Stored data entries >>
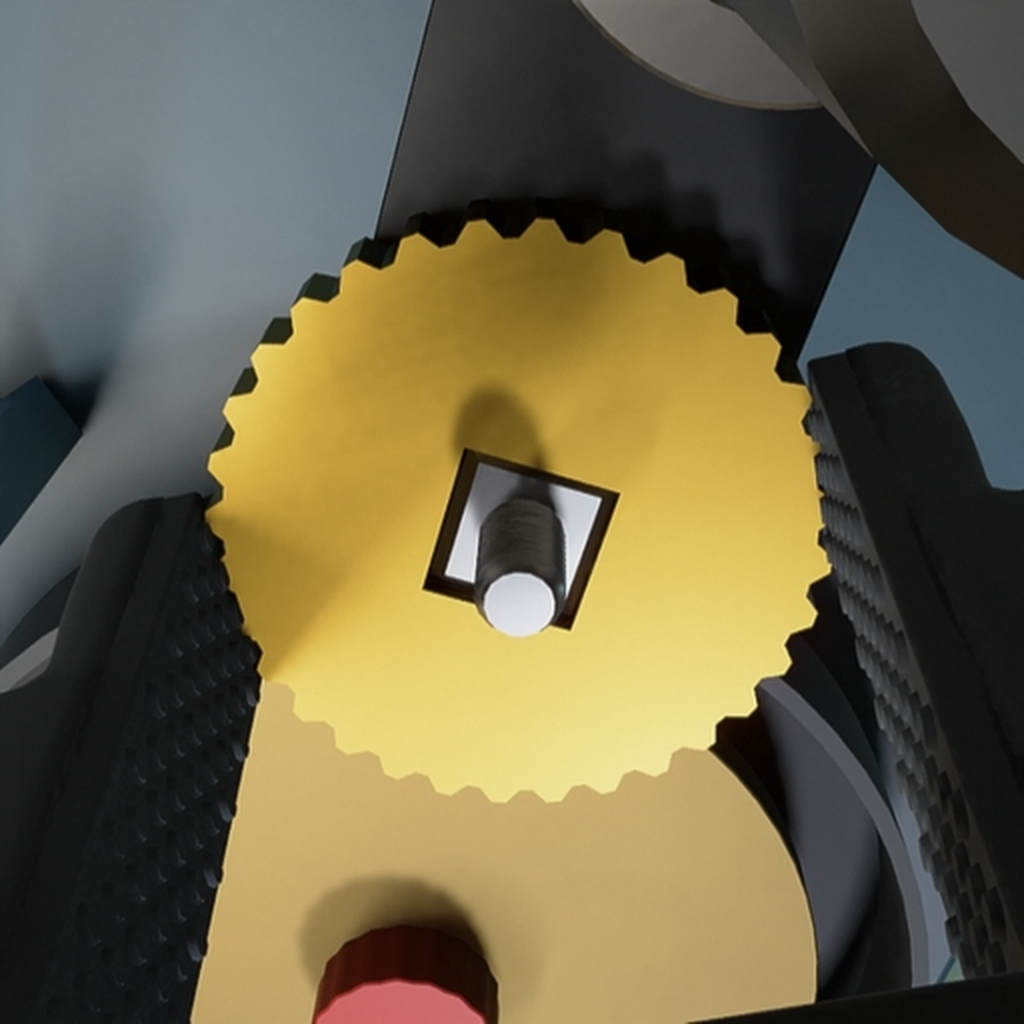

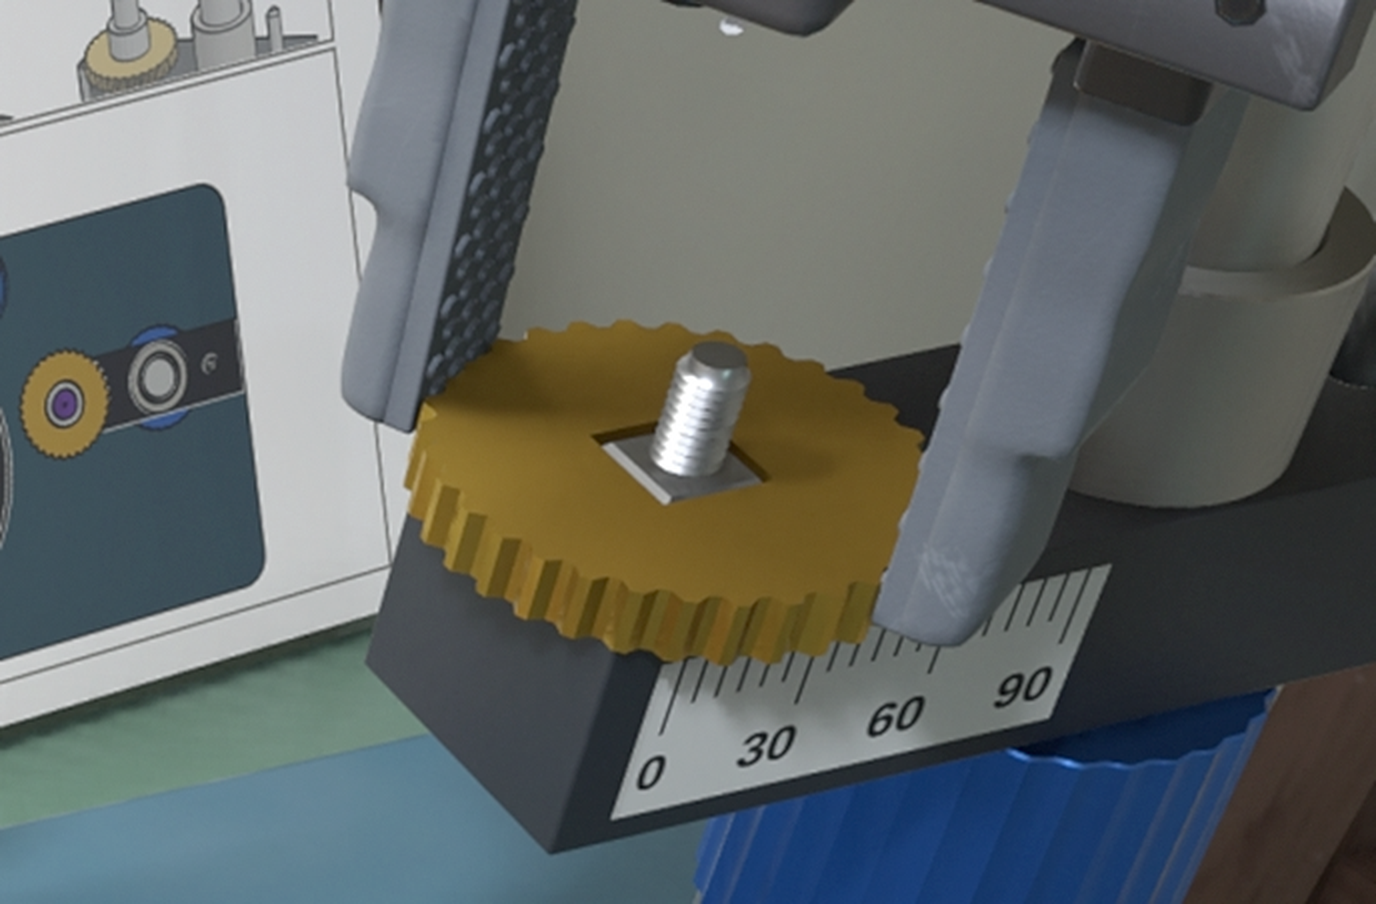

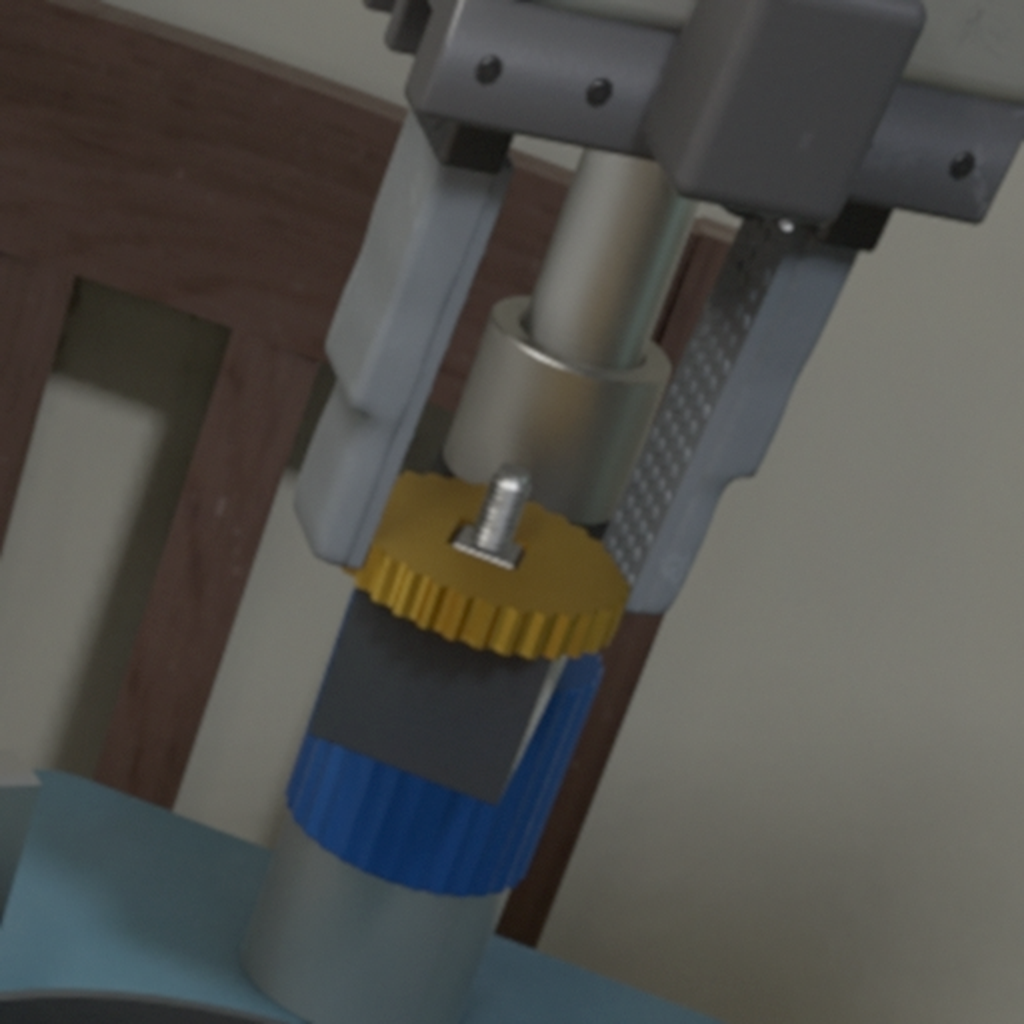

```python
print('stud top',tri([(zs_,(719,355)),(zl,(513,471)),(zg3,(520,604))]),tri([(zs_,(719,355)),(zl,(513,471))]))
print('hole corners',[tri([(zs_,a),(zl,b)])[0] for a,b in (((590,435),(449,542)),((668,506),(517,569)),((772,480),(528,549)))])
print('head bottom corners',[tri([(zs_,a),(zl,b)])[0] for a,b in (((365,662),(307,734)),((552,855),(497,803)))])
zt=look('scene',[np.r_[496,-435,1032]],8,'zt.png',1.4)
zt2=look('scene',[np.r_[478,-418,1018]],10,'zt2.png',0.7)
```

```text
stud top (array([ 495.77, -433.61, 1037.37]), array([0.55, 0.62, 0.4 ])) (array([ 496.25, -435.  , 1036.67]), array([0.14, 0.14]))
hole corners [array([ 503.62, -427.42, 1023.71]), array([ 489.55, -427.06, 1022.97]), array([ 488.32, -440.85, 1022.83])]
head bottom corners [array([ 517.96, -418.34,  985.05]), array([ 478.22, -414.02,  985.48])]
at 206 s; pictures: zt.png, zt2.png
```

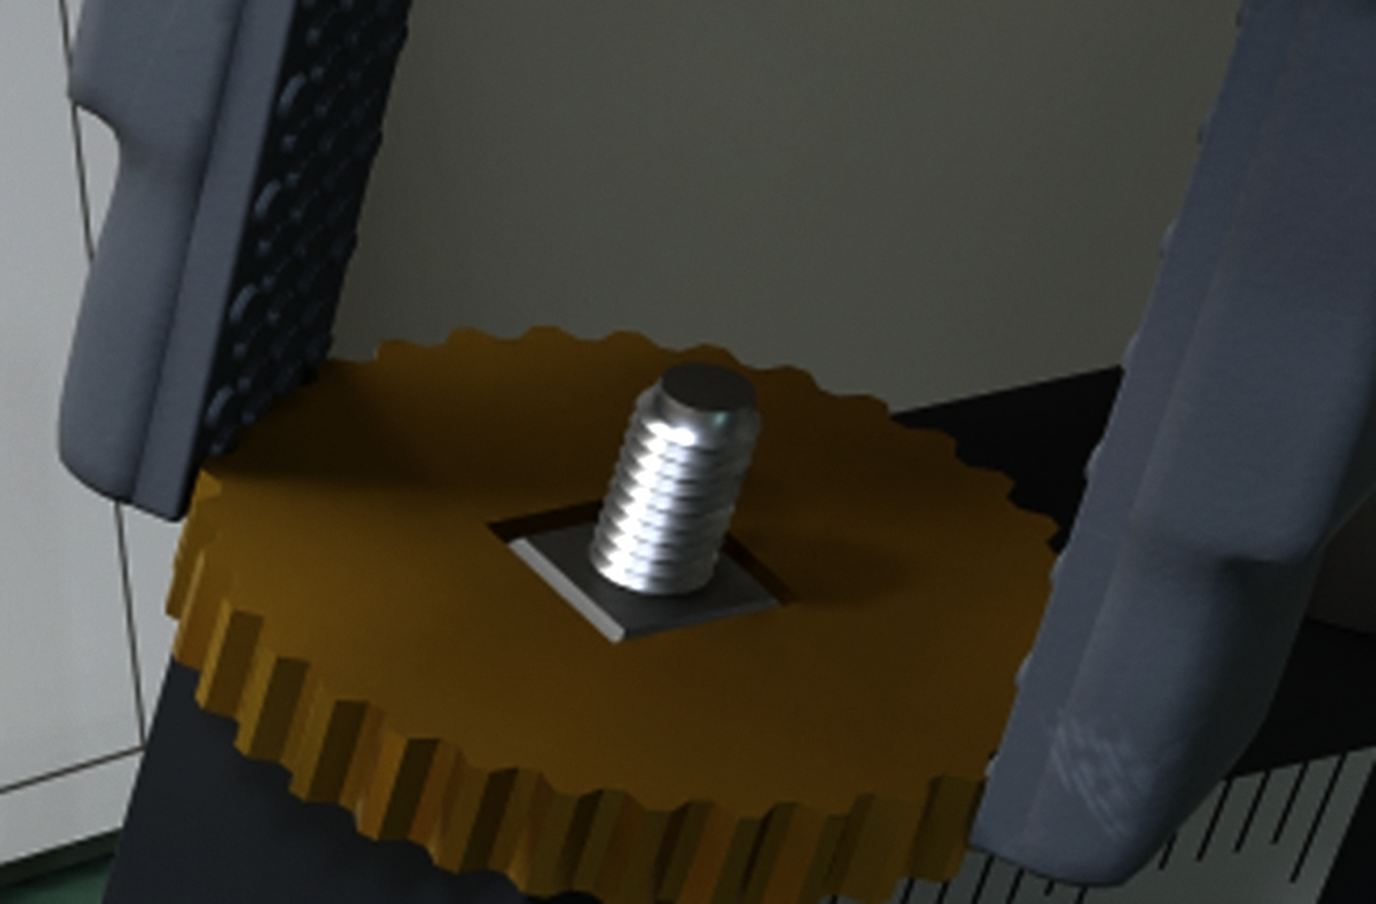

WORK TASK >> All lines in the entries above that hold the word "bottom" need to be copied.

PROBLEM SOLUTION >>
print('head bottom corners',[tri([(zs_,a),(zl,b)])[0] for a,b in (((365,662),(307,734)),((552,855),(497,803)))])
head bottom corners [array([ 517.96, -418.34,  985.05]), array([ 478.22, -414.02,  985.48])]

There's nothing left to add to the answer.